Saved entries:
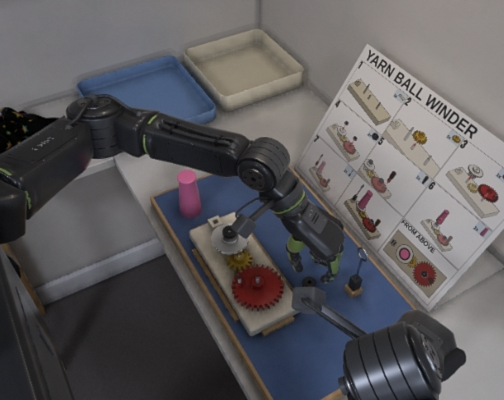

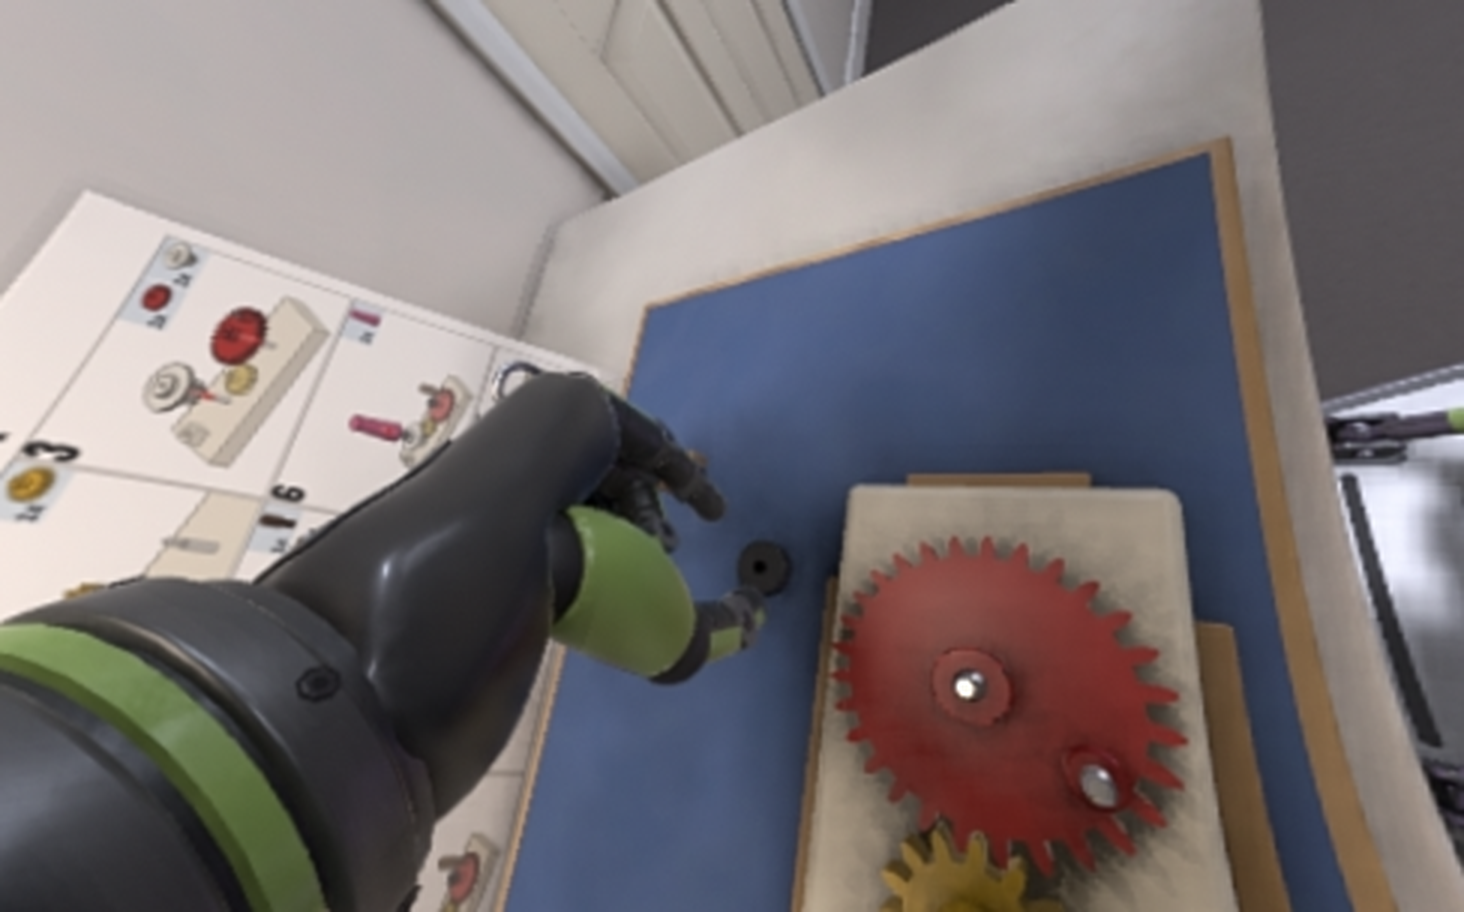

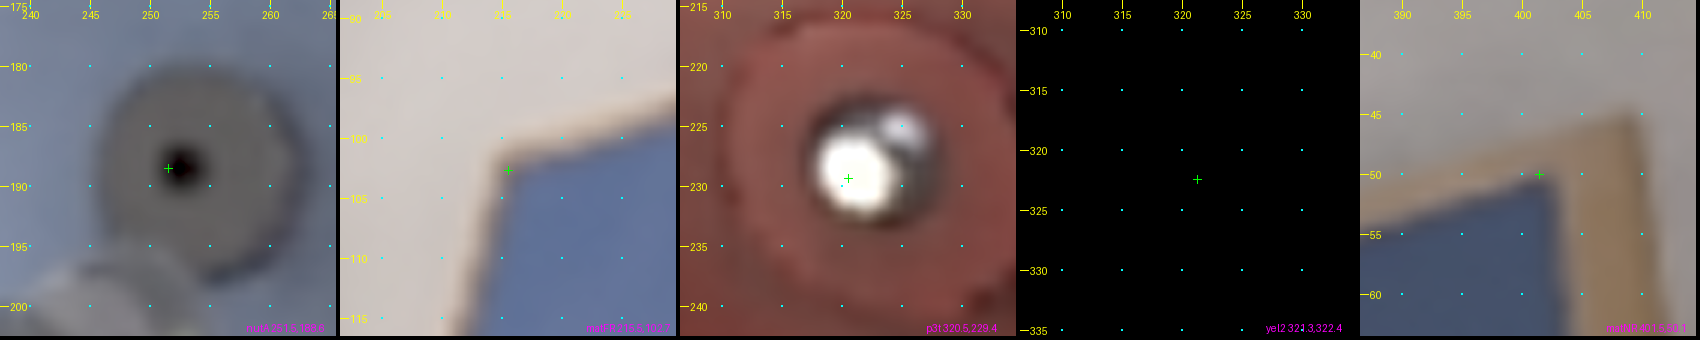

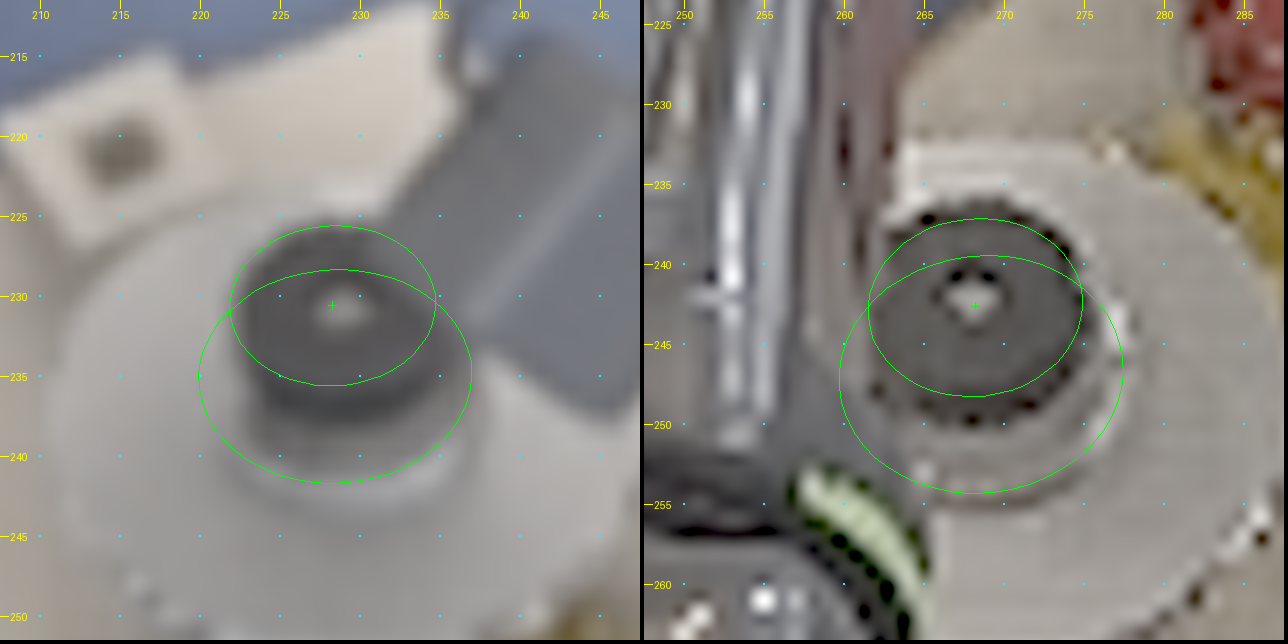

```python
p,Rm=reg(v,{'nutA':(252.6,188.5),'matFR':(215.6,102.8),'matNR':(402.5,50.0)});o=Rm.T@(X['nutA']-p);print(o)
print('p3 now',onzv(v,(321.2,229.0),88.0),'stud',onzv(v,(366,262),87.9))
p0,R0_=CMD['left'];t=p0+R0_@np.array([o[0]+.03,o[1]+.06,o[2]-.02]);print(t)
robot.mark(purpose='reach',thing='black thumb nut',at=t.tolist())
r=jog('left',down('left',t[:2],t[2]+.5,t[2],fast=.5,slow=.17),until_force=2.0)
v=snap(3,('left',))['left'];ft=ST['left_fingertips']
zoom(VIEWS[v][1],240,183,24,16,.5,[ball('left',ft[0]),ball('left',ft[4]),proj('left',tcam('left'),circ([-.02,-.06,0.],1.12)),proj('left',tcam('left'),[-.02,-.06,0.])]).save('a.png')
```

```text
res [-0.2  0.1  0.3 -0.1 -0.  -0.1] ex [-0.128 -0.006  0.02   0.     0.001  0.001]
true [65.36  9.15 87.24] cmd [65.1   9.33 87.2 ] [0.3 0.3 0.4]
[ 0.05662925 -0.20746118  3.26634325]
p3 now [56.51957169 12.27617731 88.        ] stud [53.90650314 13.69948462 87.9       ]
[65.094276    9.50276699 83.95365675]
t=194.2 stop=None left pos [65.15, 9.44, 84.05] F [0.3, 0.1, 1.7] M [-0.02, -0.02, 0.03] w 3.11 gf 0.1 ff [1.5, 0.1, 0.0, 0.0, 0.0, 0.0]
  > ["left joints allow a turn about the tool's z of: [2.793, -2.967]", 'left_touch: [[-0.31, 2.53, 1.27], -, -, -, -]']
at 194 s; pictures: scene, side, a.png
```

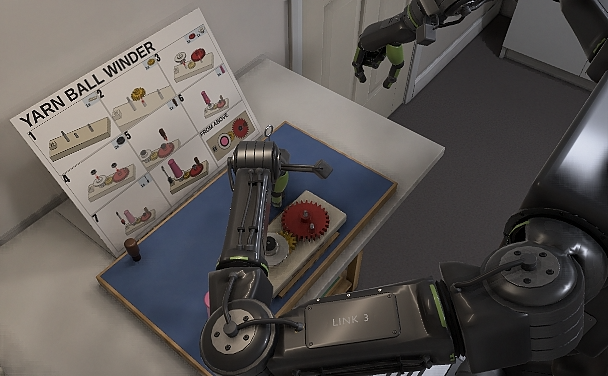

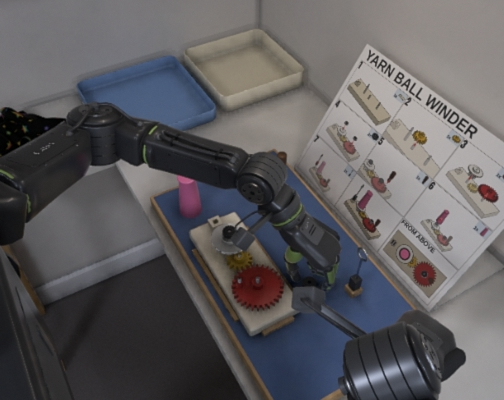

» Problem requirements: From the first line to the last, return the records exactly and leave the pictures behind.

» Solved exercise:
```python
p,Rm=reg(v,{'nutA':(252.6,188.5),'matFR':(215.6,102.8),'matNR':(402.5,50.0)});o=Rm.T@(X['nutA']-p);print(o)
print('p3 now',onzv(v,(321.2,229.0),88.0),'stud',onzv(v,(366,262),87.9))
p0,R0_=CMD['left'];t=p0+R0_@np.array([o[0]+.03,o[1]+.06,o[2]-.02]);print(t)
robot.mark(purpose='reach',thing='black thumb nut',at=t.tolist())
r=jog('left',down('left',t[:2],t[2]+.5,t[2],fast=.5,slow=.17),until_force=2.0)
v=snap(3,('left',))['left'];ft=ST['left_fingertips']
zoom(VIEWS[v][1],240,183,24,16,.5,[ball('left',ft[0]),ball('left',ft[4]),proj('left',tcam('left'),circ([-.02,-.06,0.],1.12)),proj('left',tcam('left'),[-.02,-.06,0.])]).save('a.png')
```

```text
res [-0.2  0.1  0.3 -0.1 -0.  -0.1] ex [-0.128 -0.006  0.02   0.     0.001  0.001]
true [65.36  9.15 87.24] cmd [65.1   9.33 87.2 ] [0.3 0.3 0.4]
[ 0.05662925 -0.20746118  3.26634325]
p3 now [56.51957169 12.27617731 88.        ] stud [53.90650314 13.69948462 87.9       ]
[65.094276    9.50276699 83.95365675]
t=194.2 stop=None left pos [65.15, 9.44, 84.05] F [0.3, 0.1, 1.7] M [-0.02, -0.02, 0.03] w 3.11 gf 0.1 ff [1.5, 0.1, 0.0, 0.0, 0.0, 0.0]
  > ["left joints allow a turn about the tool's z of: [2.793, -2.967]", 'left_touch: [[-0.31, 2.53, 1.27], -, -, -, -]']
at 194 s; pictures: scene, side, a.png
```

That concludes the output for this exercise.